I wonder if logging in as “admin” will work, assuming the account exists. Due to how there’s completely no security on this page I could simply put ‘ OR Username = ‘admin’;– into the username field so if there is an account with that name it’ll log me in without needing the password but that’s easy, what if I want to actually know the password? Very easy, I just do the same sort of query as above:

' UNION SELECT 1,Password,3 FROM Users WHERE Username = 'admin';--

 

The password is ‘admin’ !! Not only is the page SQL injection vulnerable the username/password policy is ridiculous too and every good developer knows to NEVER have something like this in their code… don’t you 😉

Also, once logged in as admin it seems something else cropped up and it looks like a message from BasicUser. It’s important to note here that the messages sent to the administrator appear because the username and password are both ‘admin’ and would not have shown up otherwise. This is because the example looks for messages sent to a Username so by using the above query to get the password the application would think the password was the username and find no messages logged against it.

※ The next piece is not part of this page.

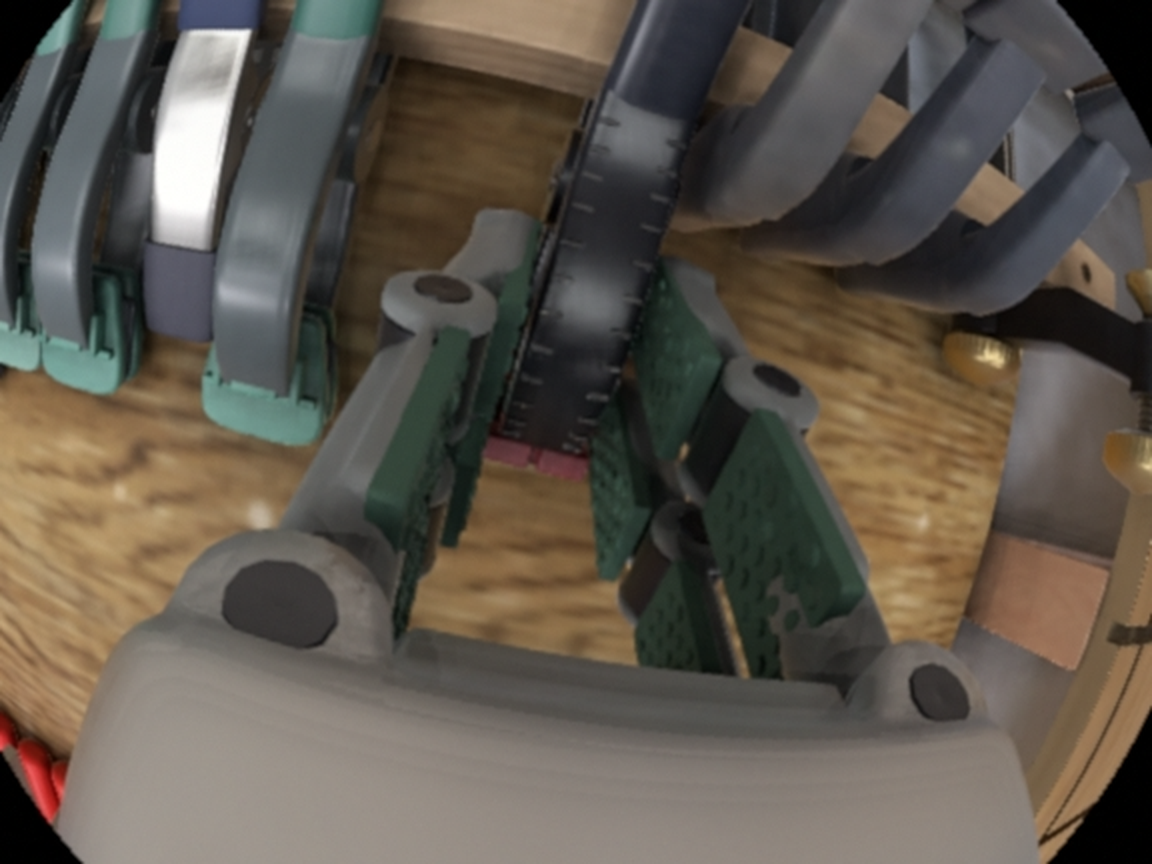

Now I know there is somewhere that does an iterative list to output a record set and I know what columns it will use I can get a little more creative and simply list all usernames and passwords from this database:

' UNION SELECT 1,''' UNION SELECT Id,Username,Password,Password FROM Users;--',3;--

In conclusion, I hope this shows you that the little SQL bug you have in a project which crashes whenever anyone called O’Leary turns up is absolutely worth fixing right now.

NOTE: I have omitted some details explaining exactly what each SQL query does as this post is intended to explain to a developer why SQL injection vulnerabilities are a critical security flaw, not just something that results in a few errors every now-and-then.